Você deve estar perguntando algo como: "Por que raios este cara do Brasil resolveu me escrever esta porra de carta depois de tantos anos que eu morri, caralho?". Sim, com estas palavras! Não vivi o seu tempo, tampouco com você, mas sei o quanto você era uma menina encrenqueira, desbocada e que tinha um certo medo de se afeiçoar àqueles que te admiravam. É de se entender... Eu quis te escrever na ocasião do seu aniversário, mas 19 de Janeiro não é uma data muito favorável para quem ouve música brasileira – é o aniversário de nascimento de Nara Leão, como também é a mesma data na qual perdemos Elis Regina, colegas brasileiras suas aí no Olimpo. Hoje tenho um motivo mais nobre: o sistema deu a prova final de que A-DO-RA o seu charme, My Darling! Fizeram uma estrela para você na Calçada da Fama de Hollywood, dá para acreditar?!

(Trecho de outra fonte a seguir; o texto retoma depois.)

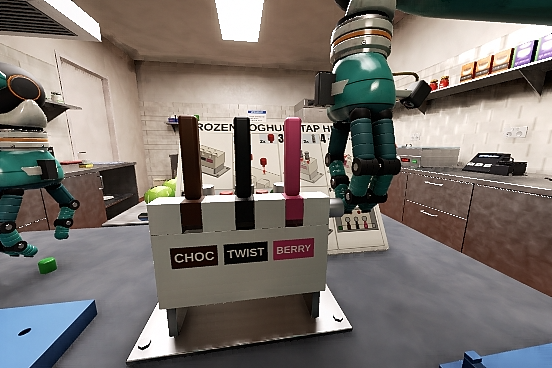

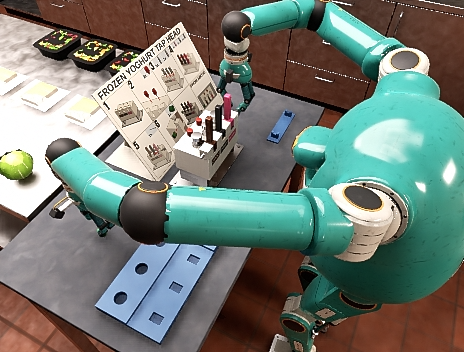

A estrela de Janis na Calçada da Fama de Hollywood
Já sei que você deve estar dizendo para si mesma algo como: "Porra, cara! Os caras cagaram para mim a vida inteira e resolvem me fazer uma homenagem de peso décadas depois de eu estar morta, cara?!" Ah, Janis! Por que não try just a little bit harder, como você mesma disse e cantou desbragadamente? Antes tarde do que nunca, não é verdade? E, falemos francamente antes que você pegue as minhas linhas e jogue-as no lixo: isto ocorreu porque você estava muito à frente do tempo no qual você viveu! Muitas feministas de plantão e que queimaram sutiãs na fogueira dos 1960s não tiveram o mesmo alcance que você teve. Por tu teres sido a primeira grande estrela do Rock ‘n’ Roll, sempre recusaste toda e qualquer forma de glamour, afinal isto era coisa para outras stars do seu tempo como Grace Slick, Mama Cass ou Nico! A sua coragem em desafiar padrões de estética musical e de beleza feminina era maior do que a vontade de querer ser bonitinha, gracinha e de acordo com os padrões do tal do American Way of Life! Bem que você tentou, little girl blue... mas não conseguiu! O seu grande talento era ser mais um no meio dos caras e fazer mais barulho do que uma horda de machos juntos em uma mesma mesa de bar com direito a litros e litros de Southern Comfort! O sistema não iria te deglutir tão facilmente, certo?

Janis Joplin, Paul Morrisey, Andy Warhol & Tim Buckley em 1968

Para uma mulher com tanta energia, criatividade, sensibilidade e insegurança como você, Janis, é lógico que Port Arthur, uma cidadezinha medíocre e tacanha no meio do Texas seria muito pouco para o seu talento gigantesco. É evidente que San Francisco, com todo o seu pioneirimo, tinha mais condições de compreender a complexidade do seu brilho... Afinal, ninguém na Costa Oeste dos EUA queria saber se você era o cara mais feio do campus, não é verdade?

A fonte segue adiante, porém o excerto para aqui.